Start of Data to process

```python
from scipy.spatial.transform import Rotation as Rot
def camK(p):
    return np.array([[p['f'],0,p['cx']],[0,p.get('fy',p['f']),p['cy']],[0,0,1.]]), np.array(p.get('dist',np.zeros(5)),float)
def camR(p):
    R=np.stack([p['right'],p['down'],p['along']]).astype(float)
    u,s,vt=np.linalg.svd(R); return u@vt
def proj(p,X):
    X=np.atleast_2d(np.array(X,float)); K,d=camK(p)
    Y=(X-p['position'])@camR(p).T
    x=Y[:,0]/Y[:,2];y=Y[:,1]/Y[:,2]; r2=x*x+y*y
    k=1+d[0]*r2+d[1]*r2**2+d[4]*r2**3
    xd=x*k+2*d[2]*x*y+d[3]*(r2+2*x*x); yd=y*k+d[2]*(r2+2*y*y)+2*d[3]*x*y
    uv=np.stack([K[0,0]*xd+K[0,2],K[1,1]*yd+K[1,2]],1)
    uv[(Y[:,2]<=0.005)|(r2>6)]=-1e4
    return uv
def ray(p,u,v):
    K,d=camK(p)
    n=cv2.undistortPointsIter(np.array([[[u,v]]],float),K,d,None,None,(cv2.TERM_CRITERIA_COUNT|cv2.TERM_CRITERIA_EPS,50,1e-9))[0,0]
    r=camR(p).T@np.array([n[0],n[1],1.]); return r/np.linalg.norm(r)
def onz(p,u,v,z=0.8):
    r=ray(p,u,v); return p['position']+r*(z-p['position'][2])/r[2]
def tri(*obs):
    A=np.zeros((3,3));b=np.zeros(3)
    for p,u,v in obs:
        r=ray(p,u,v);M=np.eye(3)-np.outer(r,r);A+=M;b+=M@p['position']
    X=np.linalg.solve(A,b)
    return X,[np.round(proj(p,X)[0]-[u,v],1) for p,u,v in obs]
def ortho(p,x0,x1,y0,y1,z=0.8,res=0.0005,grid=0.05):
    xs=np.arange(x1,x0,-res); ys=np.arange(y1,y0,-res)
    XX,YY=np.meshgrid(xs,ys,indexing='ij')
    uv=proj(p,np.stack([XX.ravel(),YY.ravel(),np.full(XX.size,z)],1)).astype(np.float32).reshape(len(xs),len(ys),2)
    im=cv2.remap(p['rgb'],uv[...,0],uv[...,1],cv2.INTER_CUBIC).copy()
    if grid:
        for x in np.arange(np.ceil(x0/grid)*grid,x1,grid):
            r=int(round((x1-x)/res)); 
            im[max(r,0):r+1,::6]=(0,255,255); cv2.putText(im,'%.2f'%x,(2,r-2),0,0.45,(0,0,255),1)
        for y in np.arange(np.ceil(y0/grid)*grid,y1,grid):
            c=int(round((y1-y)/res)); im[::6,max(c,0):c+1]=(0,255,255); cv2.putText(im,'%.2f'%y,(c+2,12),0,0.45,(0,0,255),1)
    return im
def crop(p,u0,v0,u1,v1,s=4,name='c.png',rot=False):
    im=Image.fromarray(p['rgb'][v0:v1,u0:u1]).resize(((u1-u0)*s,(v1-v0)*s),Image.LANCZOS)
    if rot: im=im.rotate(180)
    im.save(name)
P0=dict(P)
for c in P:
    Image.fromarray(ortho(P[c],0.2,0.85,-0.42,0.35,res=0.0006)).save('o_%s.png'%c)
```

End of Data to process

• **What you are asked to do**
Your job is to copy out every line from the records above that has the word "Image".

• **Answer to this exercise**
    im=Image.fromarray(p['rgb'][v0:v1,u0:u1]).resize(((u1-u0)*s,(v1-v0)*s),Image.LANCZOS)
    Image.fromarray(ortho(P[c],0.2,0.85,-0.42,0.35,res=0.0006)).save('o_%s.png'%c)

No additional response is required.